- Born: 1967 (age 58–59) Chesapeake, Virginia, U.S.
- Education: Norfolk State University (BA)
- Occupations: CIA operative and author
- Criminal status: Released
- Convictions: Abusive sexual contact Possession of a firearm by an unlawful user of a controlled substance
- Criminal penalty: 5 years and 5 months imprisonment

= Andrew Warren =

American author and CIA operative

Andrew Marvin Warren (born 1967; Chesapeake, Virginia) is a former CIA operative who served as CIA station chief in Algiers, Algeria, during 2007–2008. In 2010, he pleaded guilty to charges of sexual assault of two women, and the following year he was sentenced to over 5 years in federal prison. He was released from prison in 2015. As a result of the criminal charges, he was also fired from the CIA.

==Early life, education, and career==
Warren has martial arts training, extensive knowledge of the Middle East, and speaks six Arabic dialects as well as Persian.

Warren enrolled at Old Dominion University in 1986. He earned a Bachelor of Arts summa cum laude at Norfolk State University, graduating in 1993 with a 3.9 GPA. He studied history and political science at Indiana University in the summer of 1992, around which time he was spotted by a CIA on-campus agency recruiter. From 1994, he spent two summers continuing his Arabic studies at Yarmouk University in Jordan. In 1996, he was employed as a language analyst for the National Security Agency before being hired by the CIA.

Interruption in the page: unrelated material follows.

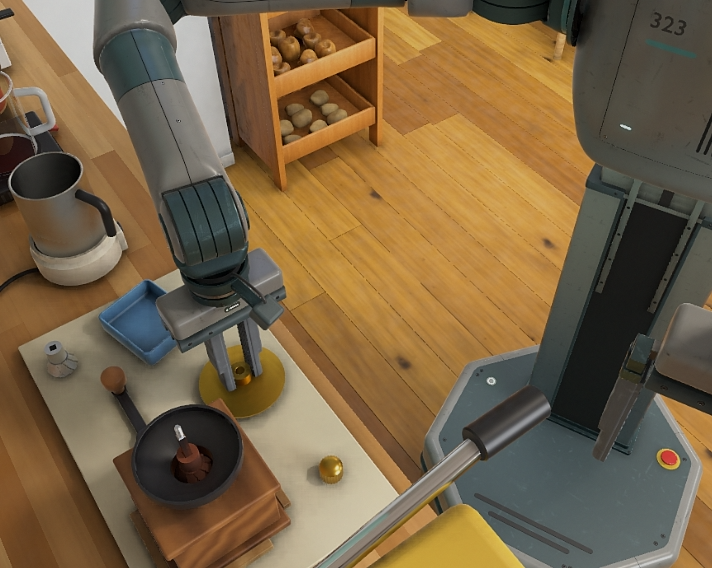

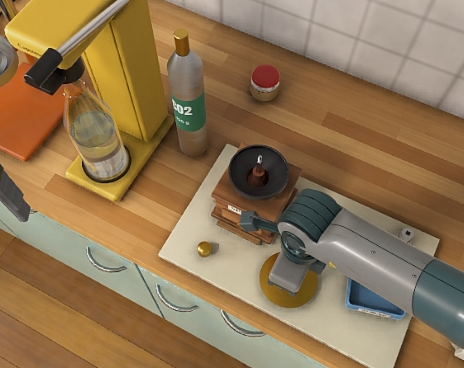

Warren's first undercover job was in Kuwait in 1999. He left the CIA in 2001, and took a job with Citigroup in New York City a month before the September 11 terrorist attack. He received a call from the CIA that day and was back working with the CIA the next day, where he worked in counter-terrorism in New York. In 2002, he was deployed to the Middle East, his mission was to collect intelligence. He returned to his New York counter-terrorism position in June 2003. In 2004, Warren was promoted to second in command of the CIA's Cairo bureau. He was stationed in Algeria since 2007 and recalled by the CIA in October 2008. He was fired in 2009.

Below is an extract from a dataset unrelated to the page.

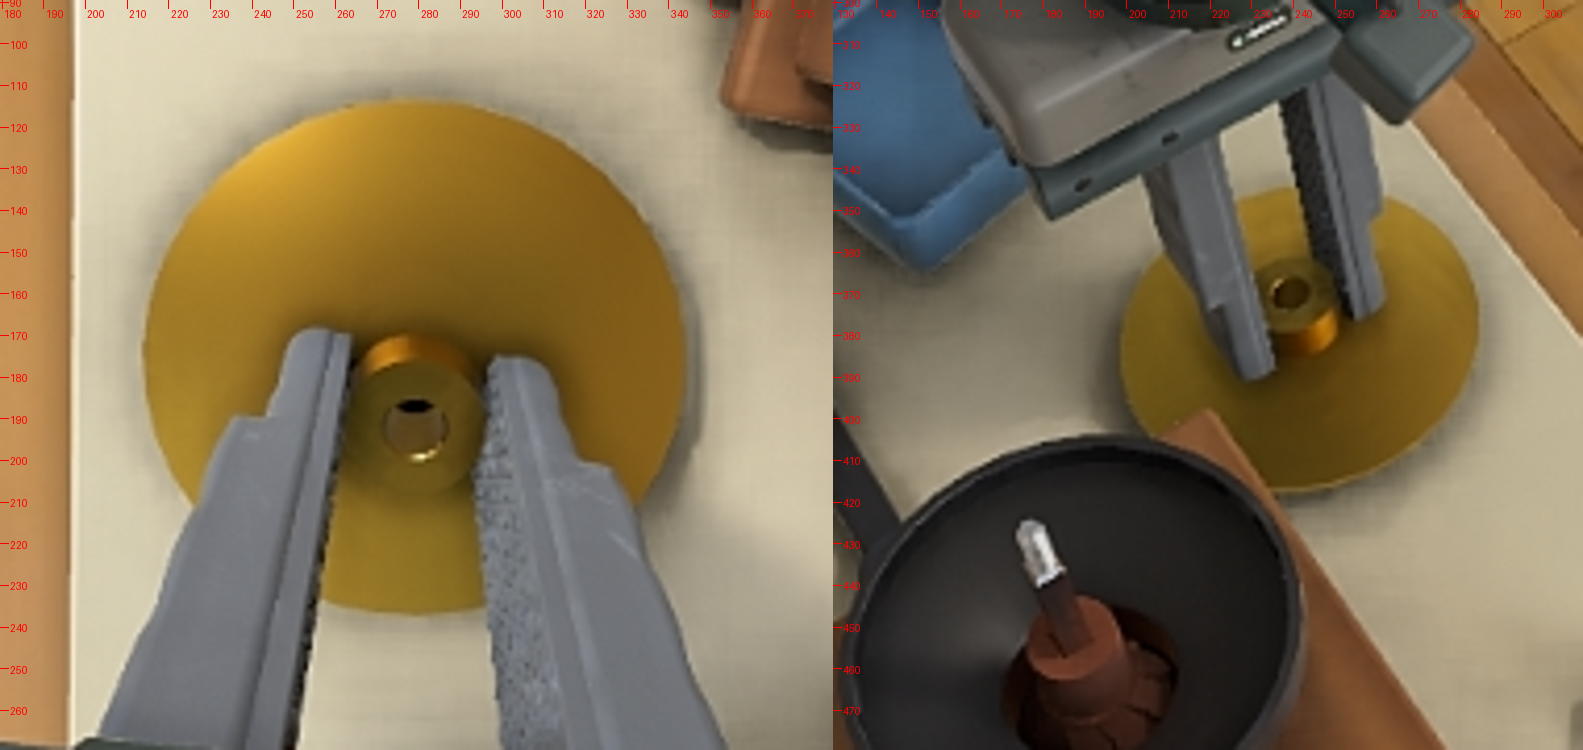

In an interview in 2013, Warren admitted to participating in the torture of detainees. He drank more heavily as he started to question the morality of his actions.

==Criminal case==
In late 2008, two Algerian women came forward and accused Warren of drugging and raping them while at his home. On February 17, 2008, Warren admitted that he had sexually assaulted one of the women on the U.S. Embassy property in Algiers, according to the U.S. Attorney's Office.

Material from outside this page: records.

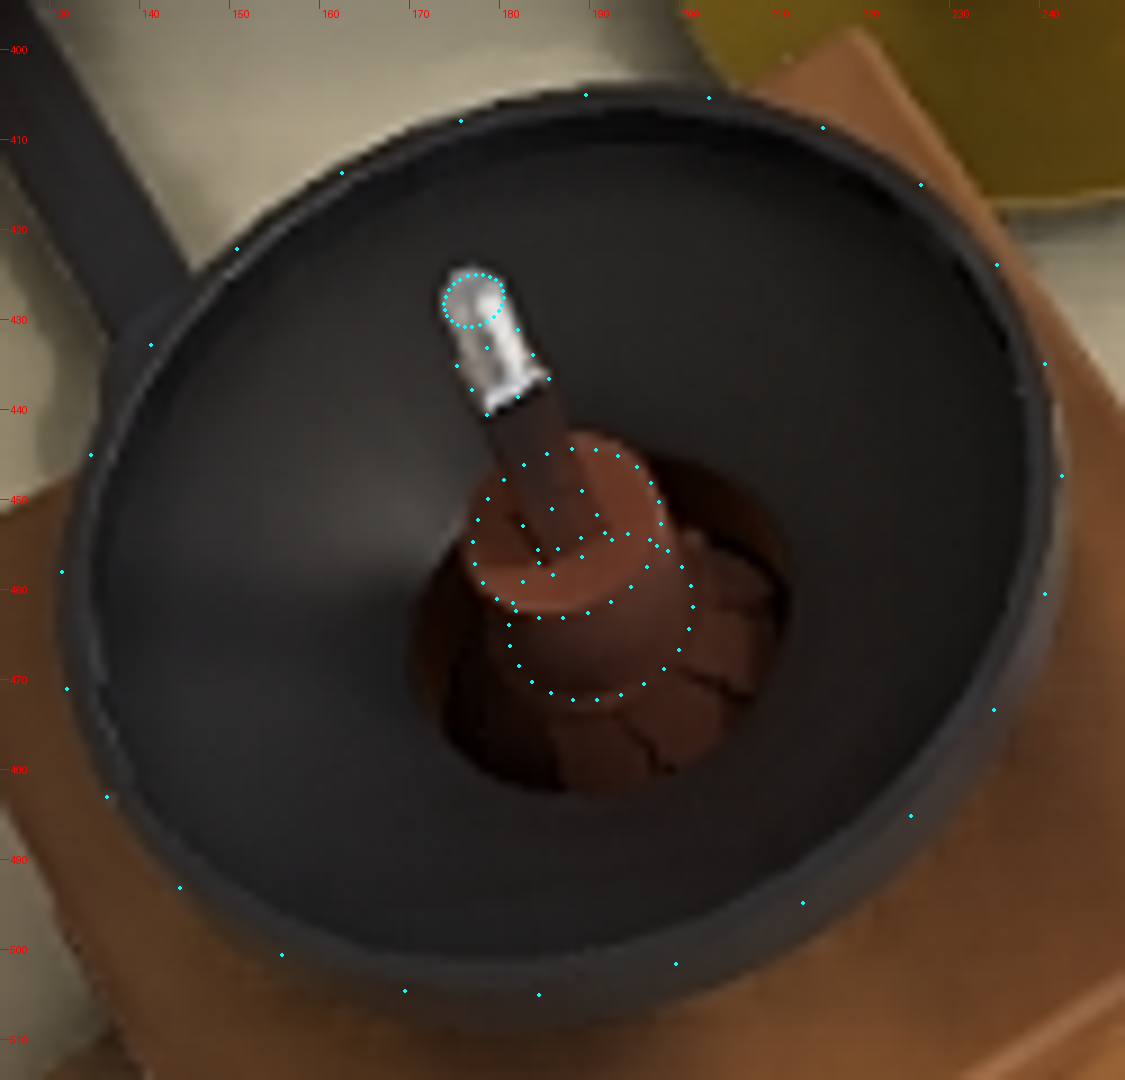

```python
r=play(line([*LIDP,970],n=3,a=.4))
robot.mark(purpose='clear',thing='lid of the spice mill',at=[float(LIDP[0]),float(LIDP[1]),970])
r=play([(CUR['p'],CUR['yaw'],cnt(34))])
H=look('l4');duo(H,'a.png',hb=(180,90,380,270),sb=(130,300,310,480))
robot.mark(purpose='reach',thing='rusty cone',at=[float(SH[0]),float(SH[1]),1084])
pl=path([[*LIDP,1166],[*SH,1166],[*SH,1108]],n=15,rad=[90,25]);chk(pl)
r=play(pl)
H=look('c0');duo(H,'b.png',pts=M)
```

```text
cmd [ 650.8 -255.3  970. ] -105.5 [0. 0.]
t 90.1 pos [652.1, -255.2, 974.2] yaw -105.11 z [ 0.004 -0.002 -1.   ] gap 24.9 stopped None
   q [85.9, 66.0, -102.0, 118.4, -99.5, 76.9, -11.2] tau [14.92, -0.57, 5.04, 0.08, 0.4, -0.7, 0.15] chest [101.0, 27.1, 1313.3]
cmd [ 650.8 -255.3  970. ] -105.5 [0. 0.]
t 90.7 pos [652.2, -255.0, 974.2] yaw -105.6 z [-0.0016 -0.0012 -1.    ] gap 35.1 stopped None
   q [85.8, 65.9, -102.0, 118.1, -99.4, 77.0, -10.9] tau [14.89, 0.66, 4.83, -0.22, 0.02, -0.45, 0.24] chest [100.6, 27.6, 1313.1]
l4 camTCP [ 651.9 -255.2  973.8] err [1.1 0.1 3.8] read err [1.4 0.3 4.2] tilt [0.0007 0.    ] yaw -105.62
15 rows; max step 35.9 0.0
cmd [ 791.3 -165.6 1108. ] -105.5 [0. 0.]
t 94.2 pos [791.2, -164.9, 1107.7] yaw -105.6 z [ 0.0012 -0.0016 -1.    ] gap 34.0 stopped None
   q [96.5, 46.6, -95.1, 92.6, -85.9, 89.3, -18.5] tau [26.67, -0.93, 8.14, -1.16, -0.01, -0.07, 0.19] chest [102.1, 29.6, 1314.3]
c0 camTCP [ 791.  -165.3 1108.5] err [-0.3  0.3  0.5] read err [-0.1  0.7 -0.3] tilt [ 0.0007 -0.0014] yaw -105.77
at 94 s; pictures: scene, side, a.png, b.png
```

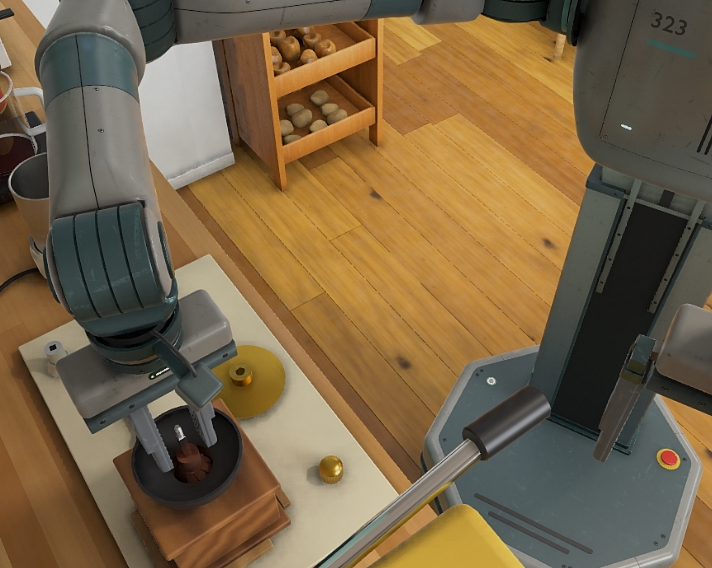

He was indicted on June 18, 2009, by a grand jury of the U.S. District Court for the District of Columbia on one count of sexual abuse and was arraigned on June 30, 2009. He was investigated by the Department of State's Diplomatic Security Service and prosecuted by attorneys from the U.S. Attorney's Office for the District of Columbia and the Department of Justice, Criminal Division, Domestic Security Section. Warren was arrested April 26, 2010, in Norfolk, after he missed a pretrial appearance earlier in the month. He was in possession of a handgun and drug paraphernalia.

On June 7, 2010, Warren pleaded guilty to abusive sexual contact and unlawful use of cocaine while possessing a firearm. Had he been convicted of the rape charge, for which he had originally been indicted, Warren could have faced up to life in prison. On March 3, 2011, Judge Ellen Segal Huvelle sentenced Warren to serve 65 months. The judge added almost two years to the sentence that prosecutors had originally requested, saying it appeared that Warren believed he would get away with the offense because of diplomatic immunity as well as the victim's fear of reporting the crime.